Monthly Archives: August 2012

DFW Clojure User Group

This is for those of you not on the Clojure Google Group mailing list.

There is now a Clojure User Group for the Dallas/Fort Worth metroplex. Alex Robbins has setup a meetup group which can be found here http://www.meetup.com/DFW-Clojure/.

The kickoff meeting is set for Wednesday, September 19, 2012.

Thanks to Alex and the sponsors of this user group. Let’s make it a good one.

–Proctor

DRM Free Please

I try to be a voracious reader and just over a year ago, I purchased a nook touch. There were three primary drivers for that decision.

First was I wanted to have an e-ink display after sitting and looking at a computer monitor all day, the e-ink is easier on my eyes, especially late at night in bed before I go to sleep.

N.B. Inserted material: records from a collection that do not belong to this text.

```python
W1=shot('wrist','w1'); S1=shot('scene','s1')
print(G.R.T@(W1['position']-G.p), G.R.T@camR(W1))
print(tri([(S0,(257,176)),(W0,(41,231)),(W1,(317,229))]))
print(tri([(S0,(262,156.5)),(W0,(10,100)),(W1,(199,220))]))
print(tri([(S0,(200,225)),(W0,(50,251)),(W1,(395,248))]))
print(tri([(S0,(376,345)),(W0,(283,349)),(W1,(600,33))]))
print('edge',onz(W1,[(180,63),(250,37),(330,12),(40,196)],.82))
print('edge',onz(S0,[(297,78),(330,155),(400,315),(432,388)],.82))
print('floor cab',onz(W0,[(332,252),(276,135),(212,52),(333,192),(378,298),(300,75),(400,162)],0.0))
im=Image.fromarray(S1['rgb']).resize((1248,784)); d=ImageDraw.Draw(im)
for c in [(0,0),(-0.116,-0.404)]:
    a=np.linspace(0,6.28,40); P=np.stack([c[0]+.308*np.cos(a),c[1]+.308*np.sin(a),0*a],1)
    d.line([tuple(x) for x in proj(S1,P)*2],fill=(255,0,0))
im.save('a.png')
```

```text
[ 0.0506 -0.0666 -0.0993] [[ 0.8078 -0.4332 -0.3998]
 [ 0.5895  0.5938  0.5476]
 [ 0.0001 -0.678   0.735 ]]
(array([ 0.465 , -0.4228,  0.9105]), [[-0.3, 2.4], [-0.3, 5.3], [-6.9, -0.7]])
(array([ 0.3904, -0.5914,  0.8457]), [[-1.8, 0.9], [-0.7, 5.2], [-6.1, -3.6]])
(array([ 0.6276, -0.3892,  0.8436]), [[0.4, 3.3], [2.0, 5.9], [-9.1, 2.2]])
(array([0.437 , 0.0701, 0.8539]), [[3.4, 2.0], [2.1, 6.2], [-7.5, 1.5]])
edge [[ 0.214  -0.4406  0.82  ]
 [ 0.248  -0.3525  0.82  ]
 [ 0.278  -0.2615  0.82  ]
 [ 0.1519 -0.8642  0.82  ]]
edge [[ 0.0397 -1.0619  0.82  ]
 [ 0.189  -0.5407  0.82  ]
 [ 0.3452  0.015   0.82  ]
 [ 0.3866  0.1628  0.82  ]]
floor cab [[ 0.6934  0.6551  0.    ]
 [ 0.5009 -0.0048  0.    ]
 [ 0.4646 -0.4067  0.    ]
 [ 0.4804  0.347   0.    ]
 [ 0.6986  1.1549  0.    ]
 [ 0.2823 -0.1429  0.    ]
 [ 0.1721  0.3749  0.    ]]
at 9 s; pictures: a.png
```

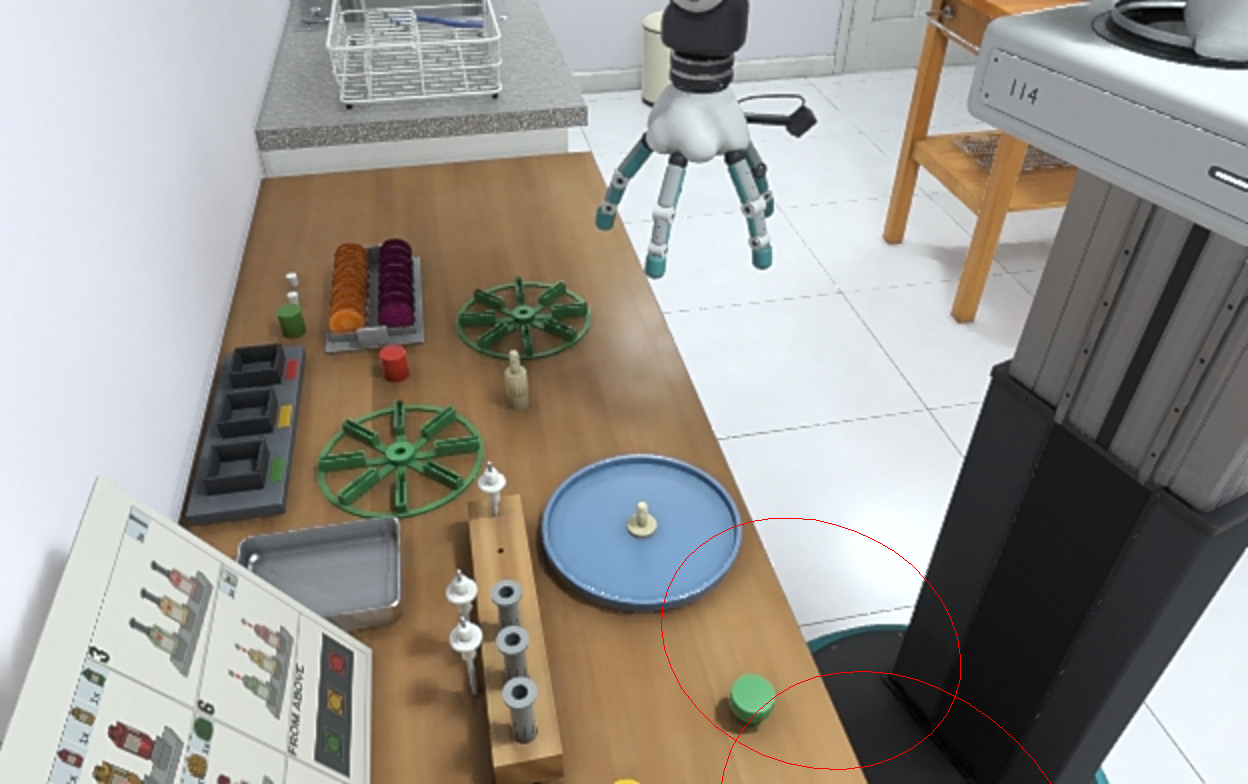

Second was from the recommendation about epub being better support from publishing perspective from the Pragmatic Programmers when I asked over twitter whether to go with the Kindle or KindleDX. Their reply was that epub is a more open and extensible format to work with and software books tend to come out better in that format.

Third one was that the epub is a more open format than the others I had encountered and the nook supports that format.

On the down side though, the Barnes and Noble store has all of their books with DRM on them.

For using my nook, I will always try and buy from publishers and stores that give DRM free books, and if not, I would rather buy a print version. I could give a number of reasons that I am against DRM, from being free to share books with another person, being free to read my books on whatever device I decide without being losing any content I paid for, lack of trust in major publishers or booksellers being able to survive the shift into digital publishing and taking away my content if they don’t.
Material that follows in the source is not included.